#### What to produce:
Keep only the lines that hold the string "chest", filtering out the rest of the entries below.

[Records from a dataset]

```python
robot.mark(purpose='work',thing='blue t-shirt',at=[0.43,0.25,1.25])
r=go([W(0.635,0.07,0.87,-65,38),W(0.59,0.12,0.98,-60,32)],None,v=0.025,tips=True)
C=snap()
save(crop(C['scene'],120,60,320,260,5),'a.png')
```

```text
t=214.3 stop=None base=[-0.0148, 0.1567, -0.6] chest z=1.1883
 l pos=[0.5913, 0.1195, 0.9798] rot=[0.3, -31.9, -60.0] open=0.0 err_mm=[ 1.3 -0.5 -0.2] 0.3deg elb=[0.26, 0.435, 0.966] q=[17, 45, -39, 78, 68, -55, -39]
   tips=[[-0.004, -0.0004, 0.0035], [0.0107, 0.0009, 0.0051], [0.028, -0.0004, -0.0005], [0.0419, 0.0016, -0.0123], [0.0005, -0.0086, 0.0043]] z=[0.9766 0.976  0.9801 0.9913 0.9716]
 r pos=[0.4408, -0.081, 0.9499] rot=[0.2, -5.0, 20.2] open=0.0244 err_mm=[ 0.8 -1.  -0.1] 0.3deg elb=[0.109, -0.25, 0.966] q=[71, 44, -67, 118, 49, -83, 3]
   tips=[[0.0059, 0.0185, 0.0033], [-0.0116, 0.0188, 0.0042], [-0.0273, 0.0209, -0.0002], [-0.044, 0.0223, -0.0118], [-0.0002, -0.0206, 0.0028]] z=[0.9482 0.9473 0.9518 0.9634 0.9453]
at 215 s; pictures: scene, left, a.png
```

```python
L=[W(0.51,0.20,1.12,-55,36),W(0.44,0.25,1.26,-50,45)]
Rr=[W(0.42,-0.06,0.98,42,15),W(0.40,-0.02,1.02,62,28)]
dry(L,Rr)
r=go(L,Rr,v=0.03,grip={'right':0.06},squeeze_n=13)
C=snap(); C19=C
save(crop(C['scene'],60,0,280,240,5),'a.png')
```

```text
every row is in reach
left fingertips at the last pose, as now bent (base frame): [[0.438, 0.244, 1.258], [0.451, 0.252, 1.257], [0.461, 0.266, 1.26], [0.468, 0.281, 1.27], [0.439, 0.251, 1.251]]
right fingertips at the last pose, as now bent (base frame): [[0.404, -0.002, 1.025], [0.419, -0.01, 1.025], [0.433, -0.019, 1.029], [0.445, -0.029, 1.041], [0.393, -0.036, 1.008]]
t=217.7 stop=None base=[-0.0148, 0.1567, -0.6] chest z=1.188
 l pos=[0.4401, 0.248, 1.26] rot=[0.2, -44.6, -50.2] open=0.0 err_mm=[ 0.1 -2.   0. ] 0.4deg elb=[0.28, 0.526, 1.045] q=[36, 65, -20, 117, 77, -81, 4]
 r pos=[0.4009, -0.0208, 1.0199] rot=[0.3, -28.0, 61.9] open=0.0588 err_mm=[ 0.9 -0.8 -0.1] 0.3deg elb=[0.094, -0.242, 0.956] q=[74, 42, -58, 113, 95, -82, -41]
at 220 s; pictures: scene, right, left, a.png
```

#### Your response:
t=214.3 stop=None base=[-0.0148, 0.1567, -0.6] chest z=1.1883
t=217.7 stop=None base=[-0.0148, 0.1567, -0.6] chest z=1.188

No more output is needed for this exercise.